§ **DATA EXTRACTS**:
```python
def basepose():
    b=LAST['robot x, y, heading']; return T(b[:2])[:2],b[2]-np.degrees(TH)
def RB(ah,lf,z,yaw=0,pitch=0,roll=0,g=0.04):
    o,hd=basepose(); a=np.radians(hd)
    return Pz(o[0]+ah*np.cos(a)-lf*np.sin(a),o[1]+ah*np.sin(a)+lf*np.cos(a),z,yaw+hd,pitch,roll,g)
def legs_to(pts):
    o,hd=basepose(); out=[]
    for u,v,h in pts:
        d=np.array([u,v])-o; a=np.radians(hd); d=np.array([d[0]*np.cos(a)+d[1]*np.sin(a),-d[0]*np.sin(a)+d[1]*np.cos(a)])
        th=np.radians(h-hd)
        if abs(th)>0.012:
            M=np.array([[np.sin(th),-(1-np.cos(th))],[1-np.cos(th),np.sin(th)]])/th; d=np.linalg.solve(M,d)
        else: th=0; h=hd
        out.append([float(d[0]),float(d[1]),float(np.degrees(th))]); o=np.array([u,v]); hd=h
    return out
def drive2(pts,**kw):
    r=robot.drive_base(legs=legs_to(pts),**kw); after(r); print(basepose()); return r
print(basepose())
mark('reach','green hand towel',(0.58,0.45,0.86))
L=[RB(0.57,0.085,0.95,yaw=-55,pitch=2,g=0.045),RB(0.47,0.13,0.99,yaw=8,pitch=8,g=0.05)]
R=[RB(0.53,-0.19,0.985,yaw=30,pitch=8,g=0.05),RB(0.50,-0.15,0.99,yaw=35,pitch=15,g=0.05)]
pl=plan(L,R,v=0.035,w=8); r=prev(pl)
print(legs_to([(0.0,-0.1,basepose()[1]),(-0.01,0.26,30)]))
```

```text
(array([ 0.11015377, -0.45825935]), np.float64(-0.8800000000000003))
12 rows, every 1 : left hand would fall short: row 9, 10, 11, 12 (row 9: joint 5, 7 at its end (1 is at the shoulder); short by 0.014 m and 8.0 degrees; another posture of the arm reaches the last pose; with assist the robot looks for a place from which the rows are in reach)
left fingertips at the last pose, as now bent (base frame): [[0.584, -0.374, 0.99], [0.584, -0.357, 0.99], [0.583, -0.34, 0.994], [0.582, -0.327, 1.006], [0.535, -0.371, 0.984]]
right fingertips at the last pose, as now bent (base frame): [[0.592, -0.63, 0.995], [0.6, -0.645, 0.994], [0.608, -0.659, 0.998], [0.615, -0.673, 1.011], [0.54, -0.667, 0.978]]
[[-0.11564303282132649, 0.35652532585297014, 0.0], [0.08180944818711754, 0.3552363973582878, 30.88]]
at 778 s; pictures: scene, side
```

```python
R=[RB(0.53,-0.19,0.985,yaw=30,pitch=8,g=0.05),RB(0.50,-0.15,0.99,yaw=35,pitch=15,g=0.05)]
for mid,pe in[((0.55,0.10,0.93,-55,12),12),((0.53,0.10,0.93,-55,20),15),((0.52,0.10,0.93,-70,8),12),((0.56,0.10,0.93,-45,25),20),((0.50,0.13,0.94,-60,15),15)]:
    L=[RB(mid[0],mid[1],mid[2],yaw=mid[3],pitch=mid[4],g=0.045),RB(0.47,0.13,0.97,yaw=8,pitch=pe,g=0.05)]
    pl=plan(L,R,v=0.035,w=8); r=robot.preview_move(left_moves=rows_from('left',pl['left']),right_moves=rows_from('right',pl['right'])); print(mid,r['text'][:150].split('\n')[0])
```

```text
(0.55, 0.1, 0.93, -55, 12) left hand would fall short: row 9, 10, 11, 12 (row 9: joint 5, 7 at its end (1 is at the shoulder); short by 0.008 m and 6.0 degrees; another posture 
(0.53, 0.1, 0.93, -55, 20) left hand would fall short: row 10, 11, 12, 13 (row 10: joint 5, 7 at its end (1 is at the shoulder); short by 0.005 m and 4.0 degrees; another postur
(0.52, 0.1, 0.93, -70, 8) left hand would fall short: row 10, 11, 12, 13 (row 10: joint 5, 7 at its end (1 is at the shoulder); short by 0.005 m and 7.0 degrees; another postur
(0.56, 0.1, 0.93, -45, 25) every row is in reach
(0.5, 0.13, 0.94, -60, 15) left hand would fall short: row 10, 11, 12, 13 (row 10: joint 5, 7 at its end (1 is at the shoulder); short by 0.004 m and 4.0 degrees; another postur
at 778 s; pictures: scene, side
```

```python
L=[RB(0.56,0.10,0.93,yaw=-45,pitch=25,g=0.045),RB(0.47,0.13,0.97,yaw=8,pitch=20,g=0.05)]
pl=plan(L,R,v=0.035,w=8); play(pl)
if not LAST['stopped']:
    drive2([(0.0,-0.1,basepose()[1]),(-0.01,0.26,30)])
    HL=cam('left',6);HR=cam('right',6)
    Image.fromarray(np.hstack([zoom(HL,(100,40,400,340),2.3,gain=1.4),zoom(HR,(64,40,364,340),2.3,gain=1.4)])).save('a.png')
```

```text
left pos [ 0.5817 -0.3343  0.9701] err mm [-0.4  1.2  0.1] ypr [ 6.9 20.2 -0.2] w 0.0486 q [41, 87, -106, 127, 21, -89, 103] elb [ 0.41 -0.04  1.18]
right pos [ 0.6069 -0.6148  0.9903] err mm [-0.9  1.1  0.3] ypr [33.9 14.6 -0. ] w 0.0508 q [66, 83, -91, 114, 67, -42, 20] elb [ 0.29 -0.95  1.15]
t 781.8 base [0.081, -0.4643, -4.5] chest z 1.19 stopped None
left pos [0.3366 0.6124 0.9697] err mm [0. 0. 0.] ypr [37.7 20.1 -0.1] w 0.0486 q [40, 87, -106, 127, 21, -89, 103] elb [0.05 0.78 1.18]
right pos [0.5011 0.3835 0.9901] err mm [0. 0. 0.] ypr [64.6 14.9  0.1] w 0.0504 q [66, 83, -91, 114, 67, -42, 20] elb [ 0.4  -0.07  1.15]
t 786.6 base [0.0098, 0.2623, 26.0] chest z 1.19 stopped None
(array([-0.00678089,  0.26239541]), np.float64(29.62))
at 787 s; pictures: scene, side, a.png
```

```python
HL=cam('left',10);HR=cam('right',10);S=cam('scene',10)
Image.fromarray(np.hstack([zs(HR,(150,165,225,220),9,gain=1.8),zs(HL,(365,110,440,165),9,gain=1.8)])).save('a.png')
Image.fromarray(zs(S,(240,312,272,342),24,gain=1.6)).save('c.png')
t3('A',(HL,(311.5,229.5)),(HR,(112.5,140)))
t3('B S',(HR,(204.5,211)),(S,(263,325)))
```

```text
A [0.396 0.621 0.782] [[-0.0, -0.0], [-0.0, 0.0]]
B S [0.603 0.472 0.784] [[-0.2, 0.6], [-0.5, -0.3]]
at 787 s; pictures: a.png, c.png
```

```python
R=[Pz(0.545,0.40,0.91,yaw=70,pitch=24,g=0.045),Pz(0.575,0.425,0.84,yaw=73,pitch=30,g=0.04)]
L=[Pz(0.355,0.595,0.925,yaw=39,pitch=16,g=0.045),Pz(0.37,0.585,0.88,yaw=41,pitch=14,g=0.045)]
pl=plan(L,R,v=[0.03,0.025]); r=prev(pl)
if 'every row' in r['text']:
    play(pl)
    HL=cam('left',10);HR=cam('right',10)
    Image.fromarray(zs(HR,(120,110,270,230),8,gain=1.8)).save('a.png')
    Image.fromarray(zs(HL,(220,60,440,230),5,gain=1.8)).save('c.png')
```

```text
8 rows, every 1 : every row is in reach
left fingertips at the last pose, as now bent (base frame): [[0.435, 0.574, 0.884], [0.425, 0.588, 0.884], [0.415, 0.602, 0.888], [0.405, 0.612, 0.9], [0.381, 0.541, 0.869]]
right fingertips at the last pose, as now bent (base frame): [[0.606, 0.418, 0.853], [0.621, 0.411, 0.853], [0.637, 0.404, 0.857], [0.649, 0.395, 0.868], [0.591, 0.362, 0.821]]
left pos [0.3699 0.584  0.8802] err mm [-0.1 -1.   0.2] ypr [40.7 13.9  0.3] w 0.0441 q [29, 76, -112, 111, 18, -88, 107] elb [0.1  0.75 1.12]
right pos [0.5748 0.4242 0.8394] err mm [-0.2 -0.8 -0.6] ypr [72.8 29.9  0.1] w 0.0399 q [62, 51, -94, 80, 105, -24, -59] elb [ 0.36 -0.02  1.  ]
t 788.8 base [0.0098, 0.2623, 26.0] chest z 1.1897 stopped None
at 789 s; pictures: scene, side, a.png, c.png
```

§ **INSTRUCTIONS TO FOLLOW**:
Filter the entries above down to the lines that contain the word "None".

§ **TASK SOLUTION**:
t 781.8 base [0.081, -0.4643, -4.5] chest z 1.19 stopped None
t 786.6 base [0.0098, 0.2623, 26.0] chest z 1.19 stopped None
t 788.8 base [0.0098, 0.2623, 26.0] chest z 1.1897 stopped None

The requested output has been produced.